Functional causal models (fCMs) specify functional dependencies between random variables associated to the vertices of a graph. In directed acyclic graphs (DAGs), fCMs are well-understood: a unique probability distribution on the random variables can be easily specified, and a crucial graph-separation result called the d-separation theorem allows one to characterize conditional independences between the variables.

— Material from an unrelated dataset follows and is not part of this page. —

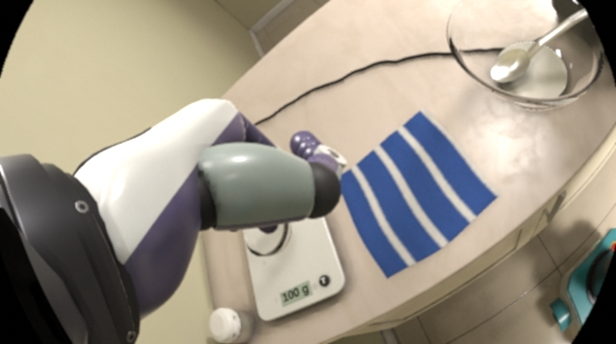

However, fCMs on cyclic graphs pose challenges due to the absence of a systematic way to assign a unique probability distribution to the fCM's variables, the failure of the d-separation theorem, and lack of a generalization of this theorem that is applicable to all consistent cyclic fCMs. In this work, we develop a causal modeling framework applicable to all cyclic fCMs involving finite-cardinality variables, except inconsistent ones admitting no solutions. Our probability rule assigns a unique distribution even to non-uniquely solvable cyclic fCMs and reduces to the known rule for uniquely solvable fCMs. We identify a class of fCMs, called averagely uniquely solvable, that we show to be the largest class where the probabilities admit a Markov factorization. Furthermore, we introduce a new graph-separation property, p-separation, and prove this to be sound and complete for all consistent finite-cardinality cyclic fCMs while recovering the d-separation theorem for DAGs. These results are obtained by considering classical post-selected teleportation protocols inspired by analogous protocols in quantum information theory. We discuss further avenues for exploration, linking in particular problems in cyclic fCMs and in quantum causality.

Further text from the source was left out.